Мы вышли из ельника. Какое солнце было в роще! Какой шелковый, зеленый свет! Я прислонилась спиной к теплой березе, брат смотрел вверх, на небо, которое просвечивало сквозь ветки.
— Глаза режет. Не захватил защитные очки… Да! — вспомнил он. — Очки-брови! Когда Шурка их снял, чтобы протереть, вся его значительность пропала. Такое же безбровое лицо, какое было у него в детстве, только теперь оно уже было похоже на яйцо-шлюпик, битое, катаное.
Конечно, Шурка еще занимается наукой, но она перестала для него быть вечно живой водой.
— А как клей? Помнишь, он занимался таким же клеем, как ты?
— Не состоялся. То есть он был создан. Дымский со своим коллективом работал над ним пять лет. Но за пять лет он безнадежно устарел.
— А что, Шурка пострадал от этого?
— Да нет, скорее наоборот.
— Как же это?
— Пока шла работа над клеем, он напечатал несколько статей на эту тему, выступал с докладами… а то, что клей не удался, как-то не заметили. Списали это дело, и все. Словом, разговор у нас не очень получился, и когда Софья Михайловна пришла звать нас ужинать, я охотно пошел.

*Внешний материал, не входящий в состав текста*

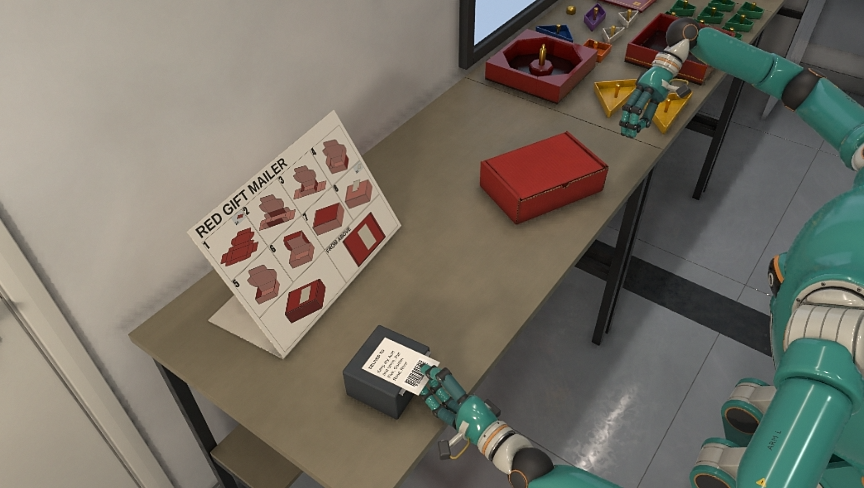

Давлеканову было хорошо за столом. Софья Михайловна казалась ему славной, девочки (особенно Аня) прелестными. И Женька такой спокойный, уверенный, добродушный, и так все красиво. И теплый свет торшера и чернота ночи.
Софья Михайловна сидела напротив него в мягком свете большого белого абажура. Голова ее с тяжелой прической все клонилась и клонилась набок, будто длинная тонкая шея не могла ее удержать.
Черная прядка отделилась от виска Софьи Михайловны и висела, словно еще больше оттягивая голову. А глаза были такие блестящие, полные влагой до краев. Вот-вот — и она прольется. «Что-то у нее неладно», — понял Ариан Николаевич.
— Сонечка-старшая! — сказал он тихо.
Софья Михайловна медленно подняла голову. Давлеканов обошел вокруг стола.
— Пойдемте поговорим, вам станет легче. Вам не надо меня стесняться, ведь я старый приятель вашего мужа, почти что ваш родственник. — Он осторожно взял за локоть Софью Михайловну и повел ее с террасы вниз. — Мы на воздух! — кивнул он Шурке. — Вам нужен воздух, воздух, воздух! Как говорят врачи, — сказал он Софье Михайловне.